In fact, such tips have resulted in numerous arrests in the region, and law enforcement agencies say they increasingly work with the program and other media to ferret out fugitives when the trail has gone cold.

Airing segments on "America's Most Wanted" has resulted in about 150 fugitives being arrested in California in the past 23 years, said Angeline Hartmann, a correspondent with the program in Bethesda, Md. Nationwide, 1,118 have been found, she said.

Four years ago, a convicted sex offender from Sacramento named David John Sprong Jr. fled the state on the eve of a court hearing and disappeared with his girlfriend and their 9-year-old daughter.

Sprong was gone for 11 months. Meanwhile, Mike Rayfield, who headed the Sacramento FBI's fugitive section at the time, worked with "America's Most Wanted" to track him.

Rayfield flew to Washington, D.C., with Sacramento County Sheriff's Detective Kevin Givens for the first broadcast focusing on Sprong.
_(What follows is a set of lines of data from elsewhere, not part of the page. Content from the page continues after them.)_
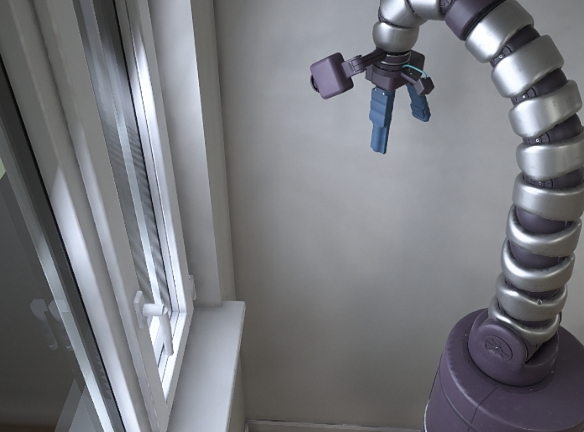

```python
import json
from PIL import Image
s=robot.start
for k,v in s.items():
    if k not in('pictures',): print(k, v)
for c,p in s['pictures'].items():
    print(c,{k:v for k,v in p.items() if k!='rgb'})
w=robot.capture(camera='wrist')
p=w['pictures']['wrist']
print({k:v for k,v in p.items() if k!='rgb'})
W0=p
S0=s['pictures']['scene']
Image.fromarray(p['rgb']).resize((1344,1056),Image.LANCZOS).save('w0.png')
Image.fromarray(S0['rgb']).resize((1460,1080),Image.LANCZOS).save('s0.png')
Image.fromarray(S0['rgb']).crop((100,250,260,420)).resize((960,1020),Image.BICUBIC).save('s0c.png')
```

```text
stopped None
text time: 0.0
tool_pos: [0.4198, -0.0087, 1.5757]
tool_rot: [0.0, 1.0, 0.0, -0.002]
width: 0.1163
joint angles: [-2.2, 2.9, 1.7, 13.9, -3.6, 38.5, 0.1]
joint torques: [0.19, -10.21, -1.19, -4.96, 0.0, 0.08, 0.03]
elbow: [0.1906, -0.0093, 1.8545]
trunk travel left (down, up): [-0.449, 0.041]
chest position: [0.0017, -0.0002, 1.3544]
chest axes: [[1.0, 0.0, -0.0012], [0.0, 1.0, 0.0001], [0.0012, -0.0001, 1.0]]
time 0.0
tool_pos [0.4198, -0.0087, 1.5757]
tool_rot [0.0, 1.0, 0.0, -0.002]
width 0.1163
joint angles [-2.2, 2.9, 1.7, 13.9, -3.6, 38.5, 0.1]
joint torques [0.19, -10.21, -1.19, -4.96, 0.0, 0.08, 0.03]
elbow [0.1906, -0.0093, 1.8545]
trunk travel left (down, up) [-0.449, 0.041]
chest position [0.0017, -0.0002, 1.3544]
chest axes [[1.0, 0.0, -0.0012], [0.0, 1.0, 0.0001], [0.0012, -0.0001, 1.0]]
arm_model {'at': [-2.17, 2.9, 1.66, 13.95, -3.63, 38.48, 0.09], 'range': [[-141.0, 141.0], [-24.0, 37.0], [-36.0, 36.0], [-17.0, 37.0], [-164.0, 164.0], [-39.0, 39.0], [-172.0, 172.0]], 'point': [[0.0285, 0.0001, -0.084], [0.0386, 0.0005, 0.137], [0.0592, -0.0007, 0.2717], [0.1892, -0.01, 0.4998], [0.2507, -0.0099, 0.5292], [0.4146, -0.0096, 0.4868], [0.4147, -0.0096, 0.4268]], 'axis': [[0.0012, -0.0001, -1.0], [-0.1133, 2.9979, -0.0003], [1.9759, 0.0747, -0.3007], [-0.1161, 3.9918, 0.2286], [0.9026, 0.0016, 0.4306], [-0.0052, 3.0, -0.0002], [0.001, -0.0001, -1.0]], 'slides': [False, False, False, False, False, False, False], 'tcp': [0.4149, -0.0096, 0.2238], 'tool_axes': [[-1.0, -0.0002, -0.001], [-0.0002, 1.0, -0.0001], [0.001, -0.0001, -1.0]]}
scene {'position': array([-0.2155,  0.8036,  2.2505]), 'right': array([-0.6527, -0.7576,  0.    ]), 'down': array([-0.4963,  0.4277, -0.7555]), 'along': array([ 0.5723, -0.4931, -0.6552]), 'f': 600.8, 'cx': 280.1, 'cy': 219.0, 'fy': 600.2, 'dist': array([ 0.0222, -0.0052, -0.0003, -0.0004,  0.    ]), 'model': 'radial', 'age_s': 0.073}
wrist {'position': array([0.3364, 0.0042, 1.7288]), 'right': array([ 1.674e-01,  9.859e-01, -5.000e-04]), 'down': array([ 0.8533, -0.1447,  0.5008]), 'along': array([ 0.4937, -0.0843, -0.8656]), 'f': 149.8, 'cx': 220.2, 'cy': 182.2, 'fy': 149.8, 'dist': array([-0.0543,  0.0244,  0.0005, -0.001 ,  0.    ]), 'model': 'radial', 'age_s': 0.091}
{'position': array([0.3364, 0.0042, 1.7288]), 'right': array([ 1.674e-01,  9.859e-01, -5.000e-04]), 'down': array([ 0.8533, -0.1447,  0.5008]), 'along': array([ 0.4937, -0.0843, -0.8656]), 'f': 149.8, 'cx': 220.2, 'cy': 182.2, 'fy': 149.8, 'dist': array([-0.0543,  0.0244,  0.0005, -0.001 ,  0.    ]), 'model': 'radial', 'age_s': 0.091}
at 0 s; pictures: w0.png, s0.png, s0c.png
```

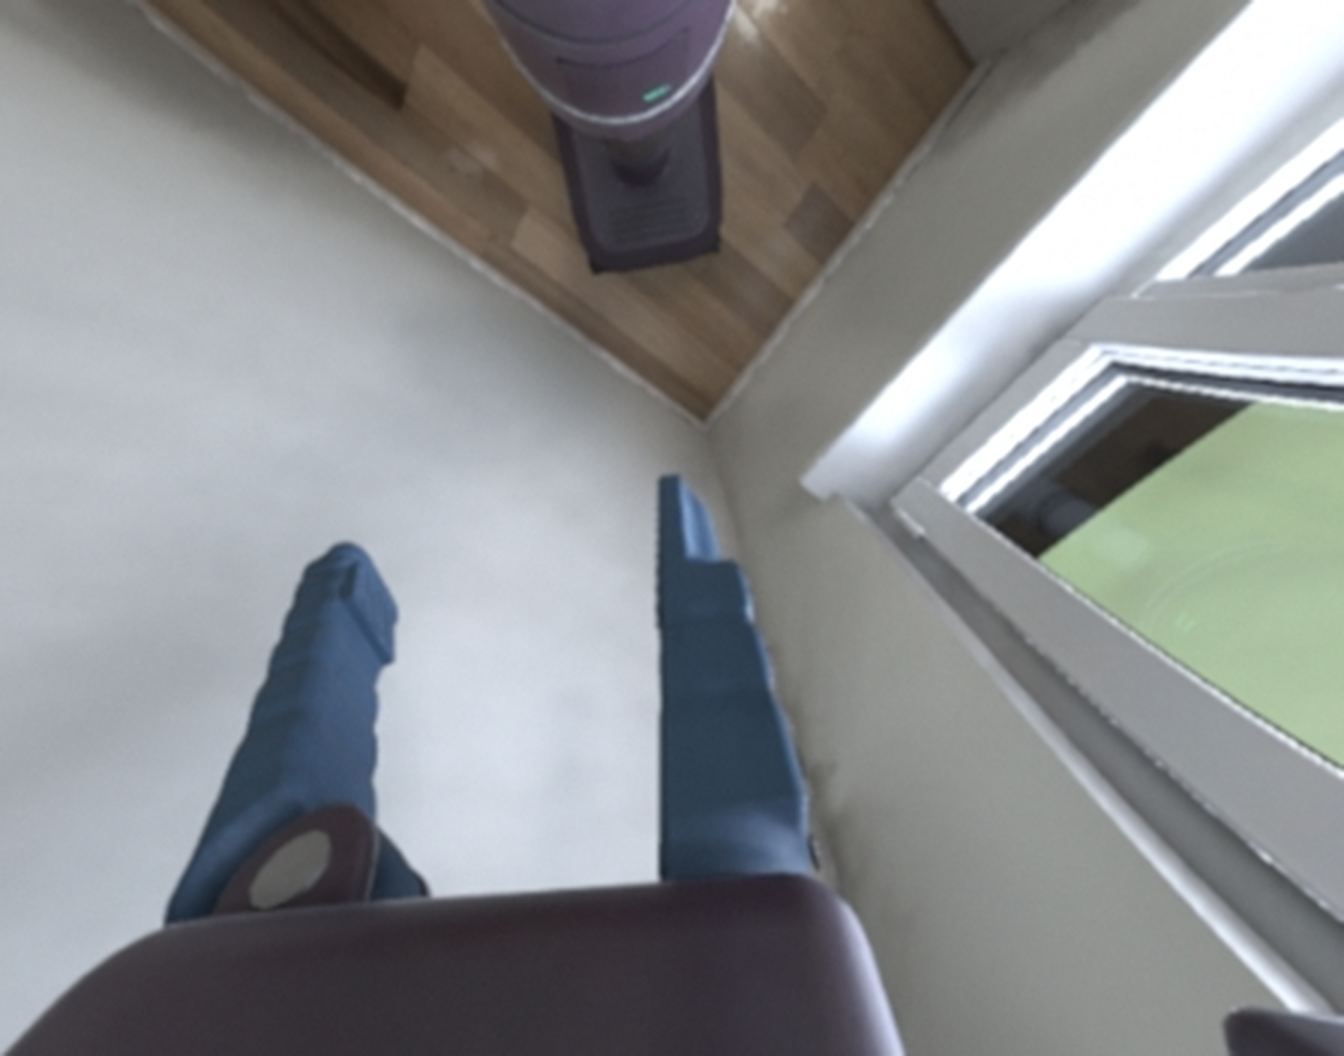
By the time Rayfield had arrived back in Sacramento, his cell phone was filled with messages about a particularly tantalizing tip.

"We got this tip that he was in Houston, which sounded really good," Rayfield said.

Sprong was watching the show, too, and took off before authorities arrived.

But the FBI wasn't done looking, and "America's Most Wanted" eagerly broadcast two more segments on Sprong in the next few weeks.

He was arrested in February 2007 in Baton Rouge, La., and 17 months later was sentenced in Sacramento Superior Court to more than 26 years in prison.

A few months ago, a snippet aired on the program about a man wanted by Sacramento police in a sex assault case involving a juvenile, police spokesman Sgt. Norm Leong said.

A viewer tip led authorities to a homeless shelter in Texas, where the man was arrested, Leong said.

Without the help of fugitive programs or websites such as the FBI's Ten Most Wanted list, finding fugitives in shelters or group homes like the one Clouston was found at in Merced is next to impossible.

"You can go into these places and nobody knows," said Sacramento bounty hunter Leonard Padilla, who had one of his agents track a fugitive last year to the same compound where Clouston was found.